In our study, we found that the average longitudinal diameter of the left lobe of the liver was 9.28±0.81 cm for males and it was 9.17±1.03 cm for females. In adults, the diameter was 8.65±0.81cm, while in elderly subjects, the diameter was 9.75±0.61cm. The present data was similar to the study done by Konus et al (13), but the data was not similar to the study done by Niederau et al (14). They reported the diameter of the left lobe to be 8.3±1.7 cm, which is lower in comparison to that obtained by our study.

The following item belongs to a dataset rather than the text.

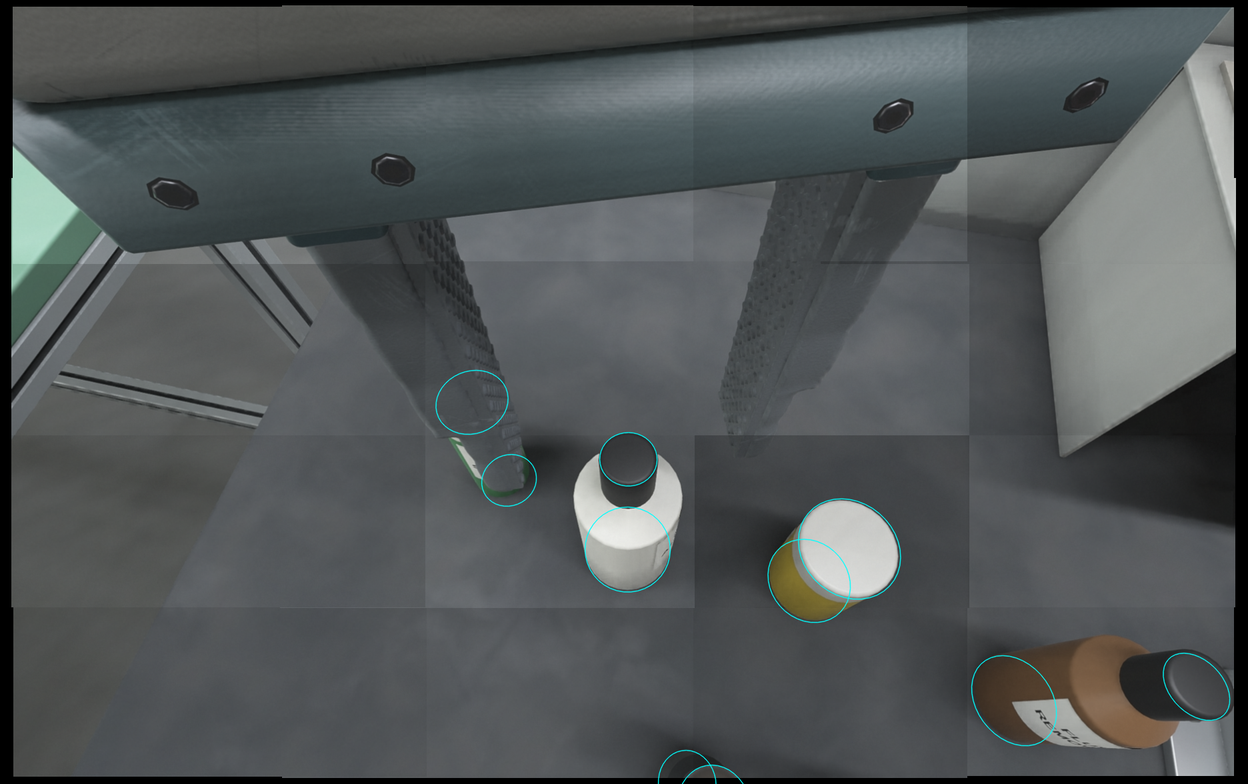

In the present study, the average length of the spleen was 9.40±0.91 cm in males and 9.34±0.95 cm in females. In adults, the length was 8.69±0.93cm, while in older subjects, the length was 9.64±0.64cm. Comparatively, in a previous study done by Spielmann et al (15), the average length of the spleen was found to be 11.4 ± 1.7 cm in males and 10.3 ± 1.3 cm in females, which was higher than that found in our study. The length of the spleen obtained by Konus et al (13) was slightly higher than that found in our study. Even the value of the length of the spleen obtained by Hosey et al (16) in collegiate athletes was relatively higher than that found in our study. But the average length of the spleen obtained by Niederau et al (14) was similar to that found in our present study.

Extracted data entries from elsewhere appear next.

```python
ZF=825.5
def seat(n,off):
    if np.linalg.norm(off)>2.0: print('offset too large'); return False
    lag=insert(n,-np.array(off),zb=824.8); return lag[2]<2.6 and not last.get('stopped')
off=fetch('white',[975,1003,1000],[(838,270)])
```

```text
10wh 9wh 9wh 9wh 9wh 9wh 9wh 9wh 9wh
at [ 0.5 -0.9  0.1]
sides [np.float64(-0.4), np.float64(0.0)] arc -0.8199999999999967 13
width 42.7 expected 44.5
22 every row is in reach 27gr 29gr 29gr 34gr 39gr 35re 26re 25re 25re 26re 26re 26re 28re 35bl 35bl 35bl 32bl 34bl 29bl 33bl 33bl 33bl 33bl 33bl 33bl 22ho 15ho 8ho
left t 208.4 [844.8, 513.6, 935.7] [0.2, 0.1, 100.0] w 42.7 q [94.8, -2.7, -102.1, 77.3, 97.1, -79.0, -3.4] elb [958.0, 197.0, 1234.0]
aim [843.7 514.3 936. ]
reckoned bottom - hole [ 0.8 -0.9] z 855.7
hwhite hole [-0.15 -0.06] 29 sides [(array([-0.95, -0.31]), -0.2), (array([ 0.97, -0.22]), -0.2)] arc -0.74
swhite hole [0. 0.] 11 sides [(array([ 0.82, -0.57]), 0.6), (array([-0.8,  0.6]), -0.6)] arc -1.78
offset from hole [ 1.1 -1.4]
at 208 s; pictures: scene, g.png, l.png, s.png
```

In our study, the average width of the spleen in males as well as in females was 3.45±0.59cm. In adults, the width was 3.59±0.55cm, while in older subjects, the width was 3.38±0.38cm. The average width of the spleen obtained by Spielmann et al (15) was 5.0 ± 0.8 cm in males and 4.2 ± 0.7 cm in females and both these values were comparatively higher than that found in our study. The value of the width of the spleen obtained by Hosey et al (16) was relatively higher than that found in our study. Even the values obtained by Niederau et al (14) were comparatively higher than that found in our study.
A single radiologist performing the ultrasonograhy removed the inter-observer bias. To the best of our knowledge, our study aimed to investigate the normal limits of liver and spleen is one of the few studies, which provides data from the Rajasthani population. But, there are a few limitations to this study, as our study population number was very less. The data obtained by us is not similar to that of the previous studies which were basically from the foreign population. So, a larger study is required, which might improve the precision of our estimates. We hope that this study contributes to the daily practice in radiology clinics.